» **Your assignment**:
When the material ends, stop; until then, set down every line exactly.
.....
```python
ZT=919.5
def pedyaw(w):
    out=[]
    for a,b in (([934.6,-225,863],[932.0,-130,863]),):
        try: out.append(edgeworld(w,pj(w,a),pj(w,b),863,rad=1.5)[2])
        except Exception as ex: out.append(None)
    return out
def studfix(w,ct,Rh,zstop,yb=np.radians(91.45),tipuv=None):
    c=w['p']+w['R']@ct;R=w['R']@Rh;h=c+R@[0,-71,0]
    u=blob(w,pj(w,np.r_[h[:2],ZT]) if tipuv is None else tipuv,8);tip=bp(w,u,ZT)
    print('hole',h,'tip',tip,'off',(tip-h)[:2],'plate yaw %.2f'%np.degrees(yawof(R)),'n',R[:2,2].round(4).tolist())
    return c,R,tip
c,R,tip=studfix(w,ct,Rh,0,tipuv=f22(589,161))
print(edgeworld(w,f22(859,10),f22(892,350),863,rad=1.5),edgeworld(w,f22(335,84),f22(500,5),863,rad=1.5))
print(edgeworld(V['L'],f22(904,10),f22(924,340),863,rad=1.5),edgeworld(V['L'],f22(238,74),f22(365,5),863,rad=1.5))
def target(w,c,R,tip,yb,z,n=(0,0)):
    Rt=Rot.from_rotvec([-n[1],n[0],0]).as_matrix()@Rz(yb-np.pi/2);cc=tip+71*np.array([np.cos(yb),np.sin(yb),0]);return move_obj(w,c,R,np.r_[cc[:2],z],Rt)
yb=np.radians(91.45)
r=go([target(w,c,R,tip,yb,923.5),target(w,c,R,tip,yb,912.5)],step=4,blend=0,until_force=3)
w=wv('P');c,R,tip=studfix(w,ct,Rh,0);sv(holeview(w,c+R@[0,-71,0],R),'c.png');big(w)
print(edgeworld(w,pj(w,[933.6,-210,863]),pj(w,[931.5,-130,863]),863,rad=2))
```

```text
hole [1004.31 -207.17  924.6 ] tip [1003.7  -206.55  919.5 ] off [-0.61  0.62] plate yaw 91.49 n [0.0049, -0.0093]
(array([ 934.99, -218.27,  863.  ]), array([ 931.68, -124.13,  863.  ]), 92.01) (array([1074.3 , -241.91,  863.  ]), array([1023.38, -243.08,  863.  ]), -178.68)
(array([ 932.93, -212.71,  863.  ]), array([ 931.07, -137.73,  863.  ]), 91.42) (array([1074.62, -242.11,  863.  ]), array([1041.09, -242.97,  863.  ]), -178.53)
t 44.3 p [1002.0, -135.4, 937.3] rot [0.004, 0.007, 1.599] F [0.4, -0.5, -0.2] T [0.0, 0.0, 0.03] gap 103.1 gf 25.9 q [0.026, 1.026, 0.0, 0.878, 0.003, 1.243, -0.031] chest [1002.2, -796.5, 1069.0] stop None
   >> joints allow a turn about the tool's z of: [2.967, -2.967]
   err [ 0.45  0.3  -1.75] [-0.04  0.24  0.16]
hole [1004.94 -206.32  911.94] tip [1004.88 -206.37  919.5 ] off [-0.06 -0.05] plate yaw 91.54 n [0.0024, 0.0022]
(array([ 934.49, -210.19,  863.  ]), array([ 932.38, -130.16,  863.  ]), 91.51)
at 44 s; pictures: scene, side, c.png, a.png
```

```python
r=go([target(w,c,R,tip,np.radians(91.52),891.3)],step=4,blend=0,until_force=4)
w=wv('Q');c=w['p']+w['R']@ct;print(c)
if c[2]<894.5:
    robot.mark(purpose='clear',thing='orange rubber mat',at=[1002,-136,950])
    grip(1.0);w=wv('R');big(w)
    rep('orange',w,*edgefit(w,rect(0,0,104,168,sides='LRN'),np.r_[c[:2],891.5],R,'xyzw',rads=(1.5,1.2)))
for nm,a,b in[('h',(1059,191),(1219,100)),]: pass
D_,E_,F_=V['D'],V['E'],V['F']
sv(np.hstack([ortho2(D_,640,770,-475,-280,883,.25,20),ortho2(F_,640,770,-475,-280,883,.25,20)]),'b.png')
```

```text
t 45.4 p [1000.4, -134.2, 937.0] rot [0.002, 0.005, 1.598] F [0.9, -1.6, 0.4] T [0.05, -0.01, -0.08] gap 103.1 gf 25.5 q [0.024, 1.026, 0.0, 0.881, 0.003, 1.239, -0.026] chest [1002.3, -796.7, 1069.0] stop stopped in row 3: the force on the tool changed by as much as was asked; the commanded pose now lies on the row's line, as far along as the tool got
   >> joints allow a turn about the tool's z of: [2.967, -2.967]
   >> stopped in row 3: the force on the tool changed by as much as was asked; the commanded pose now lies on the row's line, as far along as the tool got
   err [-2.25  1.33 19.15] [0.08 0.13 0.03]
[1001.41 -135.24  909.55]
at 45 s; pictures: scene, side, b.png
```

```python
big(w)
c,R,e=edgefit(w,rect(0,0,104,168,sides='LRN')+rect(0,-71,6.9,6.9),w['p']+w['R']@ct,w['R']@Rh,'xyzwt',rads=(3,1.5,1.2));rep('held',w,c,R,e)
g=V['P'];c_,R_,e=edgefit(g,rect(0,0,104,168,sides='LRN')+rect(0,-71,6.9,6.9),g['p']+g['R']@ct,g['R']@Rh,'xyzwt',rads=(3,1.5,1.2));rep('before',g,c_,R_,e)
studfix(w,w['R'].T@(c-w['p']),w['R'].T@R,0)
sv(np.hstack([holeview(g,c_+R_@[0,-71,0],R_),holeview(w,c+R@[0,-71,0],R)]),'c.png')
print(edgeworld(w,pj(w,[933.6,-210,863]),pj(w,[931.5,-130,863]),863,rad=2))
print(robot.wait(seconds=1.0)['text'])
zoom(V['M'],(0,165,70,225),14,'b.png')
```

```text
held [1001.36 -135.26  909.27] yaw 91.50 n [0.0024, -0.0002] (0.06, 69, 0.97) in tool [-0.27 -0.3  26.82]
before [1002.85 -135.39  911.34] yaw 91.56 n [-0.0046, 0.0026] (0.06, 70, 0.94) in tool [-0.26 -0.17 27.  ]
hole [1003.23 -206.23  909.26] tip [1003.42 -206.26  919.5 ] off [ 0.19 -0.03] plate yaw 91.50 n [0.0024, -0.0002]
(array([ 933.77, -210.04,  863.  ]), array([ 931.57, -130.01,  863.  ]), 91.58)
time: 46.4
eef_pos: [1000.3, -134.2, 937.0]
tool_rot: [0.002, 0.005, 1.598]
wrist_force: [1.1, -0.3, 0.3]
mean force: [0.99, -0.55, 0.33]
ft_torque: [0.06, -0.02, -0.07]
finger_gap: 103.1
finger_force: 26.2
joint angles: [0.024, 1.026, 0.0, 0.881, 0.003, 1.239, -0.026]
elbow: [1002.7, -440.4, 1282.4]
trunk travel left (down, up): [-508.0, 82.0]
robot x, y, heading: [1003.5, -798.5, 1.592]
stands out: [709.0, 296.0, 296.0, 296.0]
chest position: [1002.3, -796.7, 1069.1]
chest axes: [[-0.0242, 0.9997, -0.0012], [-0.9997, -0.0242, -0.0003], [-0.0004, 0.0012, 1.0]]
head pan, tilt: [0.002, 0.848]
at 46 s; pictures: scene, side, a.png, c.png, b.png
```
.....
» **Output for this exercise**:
```python
ZT=919.5
def pedyaw(w):
    out=[]
    for a,b in (([934.6,-225,863],[932.0,-130,863]),):
        try: out.append(edgeworld(w,pj(w,a),pj(w,b),863,rad=1.5)[2])
        except Exception as ex: out.append(None)
    return out
def studfix(w,ct,Rh,zstop,yb=np.radians(91.45),tipuv=None):
    c=w['p']+w['R']@ct;R=w['R']@Rh;h=c+R@[0,-71,0]
    u=blob(w,pj(w,np.r_[h[:2],ZT]) if tipuv is None else tipuv,8);tip=bp(w,u,ZT)
    print('hole',h,'tip',tip,'off',(tip-h)[:2],'plate yaw %.2f'%np.degrees(yawof(R)),'n',R[:2,2].round(4).tolist())
    return c,R,tip
c,R,tip=studfix(w,ct,Rh,0,tipuv=f22(589,161))
print(edgeworld(w,f22(859,10),f22(892,350),863,rad=1.5),edgeworld(w,f22(335,84),f22(500,5),863,rad=1.5))
print(edgeworld(V['L'],f22(904,10),f22(924,340),863,rad=1.5),edgeworld(V['L'],f22(238,74),f22(365,5),863,rad=1.5))
def target(w,c,R,tip,yb,z,n=(0,0)):
    Rt=Rot.from_rotvec([-n[1],n[0],0]).as_matrix()@Rz(yb-np.pi/2);cc=tip+71*np.array([np.cos(yb),np.sin(yb),0]);return move_obj(w,c,R,np.r_[cc[:2],z],Rt)
yb=np.radians(91.45)
r=go([target(w,c,R,tip,yb,923.5),target(w,c,R,tip,yb,912.5)],step=4,blend=0,until_force=3)
w=wv('P');c,R,tip=studfix(w,ct,Rh,0);sv(holeview(w,c+R@[0,-71,0],R),'c.png');big(w)
print(edgeworld(w,pj(w,[933.6,-210,863]),pj(w,[931.5,-130,863]),863,rad=2))
```

```text
hole [1004.31 -207.17  924.6 ] tip [1003.7  -206.55  919.5 ] off [-0.61  0.62] plate yaw 91.49 n [0.0049, -0.0093]
(array([ 934.99, -218.27,  863.  ]), array([ 931.68, -124.13,  863.  ]), 92.01) (array([1074.3 , -241.91,  863.  ]), array([1023.38, -243.08,  863.  ]), -178.68)
(array([ 932.93, -212.71,  863.  ]), array([ 931.07, -137.73,  863.  ]), 91.42) (array([1074.62, -242.11,  863.  ]), array([1041.09, -242.97,  863.  ]), -178.53)
t 44.3 p [1002.0, -135.4, 937.3] rot [0.004, 0.007, 1.599] F [0.4, -0.5, -0.2] T [0.0, 0.0, 0.03] gap 103.1 gf 25.9 q [0.026, 1.026, 0.0, 0.878, 0.003, 1.243, -0.031] chest [1002.2, -796.5, 1069.0] stop None
   >> joints allow a turn about the tool's z of: [2.967, -2.967]
   err [ 0.45  0.3  -1.75] [-0.04  0.24  0.16]
hole [1004.94 -206.32  911.94] tip [1004.88 -206.37  919.5 ] off [-0.06 -0.05] plate yaw 91.54 n [0.0024, 0.0022]
(array([ 934.49, -210.19,  863.  ]), array([ 932.38, -130.16,  863.  ]), 91.51)
at 44 s; pictures: scene, side, c.png, a.png
```

```python
r=go([target(w,c,R,tip,np.radians(91.52),891.3)],step=4,blend=0,until_force=4)
w=wv('Q');c=w['p']+w['R']@ct;print(c)
if c[2]<894.5:
    robot.mark(purpose='clear',thing='orange rubber mat',at=[1002,-136,950])
    grip(1.0);w=wv('R');big(w)
    rep('orange',w,*edgefit(w,rect(0,0,104,168,sides='LRN'),np.r_[c[:2],891.5],R,'xyzw',rads=(1.5,1.2)))
for nm,a,b in[('h',(1059,191),(1219,100)),]: pass
D_,E_,F_=V['D'],V['E'],V['F']
sv(np.hstack([ortho2(D_,640,770,-475,-280,883,.25,20),ortho2(F_,640,770,-475,-280,883,.25,20)]),'b.png')
```

```text
t 45.4 p [1000.4, -134.2, 937.0] rot [0.002, 0.005, 1.598] F [0.9, -1.6, 0.4] T [0.05, -0.01, -0.08] gap 103.1 gf 25.5 q [0.024, 1.026, 0.0, 0.881, 0.003, 1.239, -0.026] chest [1002.3, -796.7, 1069.0] stop stopped in row 3: the force on the tool changed by as much as was asked; the commanded pose now lies on the row's line, as far along as the tool got
   >> joints allow a turn about the tool's z of: [2.967, -2.967]
   >> stopped in row 3: the force on the tool changed by as much as was asked; the commanded pose now lies on the row's line, as far along as the tool got
   err [-2.25  1.33 19.15] [0.08 0.13 0.03]
[1001.41 -135.24  909.55]
at 45 s; pictures: scene, side, b.png
```

```python
big(w)
c,R,e=edgefit(w,rect(0,0,104,168,sides='LRN')+rect(0,-71,6.9,6.9),w['p']+w['R']@ct,w['R']@Rh,'xyzwt',rads=(3,1.5,1.2));rep('held',w,c,R,e)
g=V['P'];c_,R_,e=edgefit(g,rect(0,0,104,168,sides='LRN')+rect(0,-71,6.9,6.9),g['p']+g['R']@ct,g['R']@Rh,'xyzwt',rads=(3,1.5,1.2));rep('before',g,c_,R_,e)
studfix(w,w['R'].T@(c-w['p']),w['R'].T@R,0)
sv(np.hstack([holeview(g,c_+R_@[0,-71,0],R_),holeview(w,c+R@[0,-71,0],R)]),'c.png')
print(edgeworld(w,pj(w,[933.6,-210,863]),pj(w,[931.5,-130,863]),863,rad=2))
print(robot.wait(seconds=1.0)['text'])
zoom(V['M'],(0,165,70,225),14,'b.png')
```

```text
held [1001.36 -135.26  909.27] yaw 91.50 n [0.0024, -0.0002] (0.06, 69, 0.97) in tool [-0.27 -0.3  26.82]
before [1002.85 -135.39  911.34] yaw 91.56 n [-0.0046, 0.0026] (0.06, 70, 0.94) in tool [-0.26 -0.17 27.  ]
hole [1003.23 -206.23  909.26] tip [1003.42 -206.26  919.5 ] off [ 0.19 -0.03] plate yaw 91.50 n [0.0024, -0.0002]
(array([ 933.77, -210.04,  863.  ]), array([ 931.57, -130.01,  863.  ]), 91.58)
time: 46.4
eef_pos: [1000.3, -134.2, 937.0]
tool_rot: [0.002, 0.005, 1.598]
wrist_force: [1.1, -0.3, 0.3]
mean force: [0.99, -0.55, 0.33]
ft_torque: [0.06, -0.02, -0.07]
finger_gap: 103.1
finger_force: 26.2
joint angles: [0.024, 1.026, 0.0, 0.881, 0.003, 1.239, -0.026]
elbow: [1002.7, -440.4, 1282.4]
trunk travel left (down, up): [-508.0, 82.0]
robot x, y, heading: [1003.5, -798.5, 1.592]
stands out: [709.0, 296.0, 296.0, 296.0]
chest position: [1002.3, -796.7, 1069.1]
chest axes: [[-0.0242, 0.9997, -0.0012], [-0.9997, -0.0242, -0.0003], [-0.0004, 0.0012, 1.0]]
head pan, tilt: [0.002, 0.848]
at 46 s; pictures: scene, side, a.png, c.png, b.png
```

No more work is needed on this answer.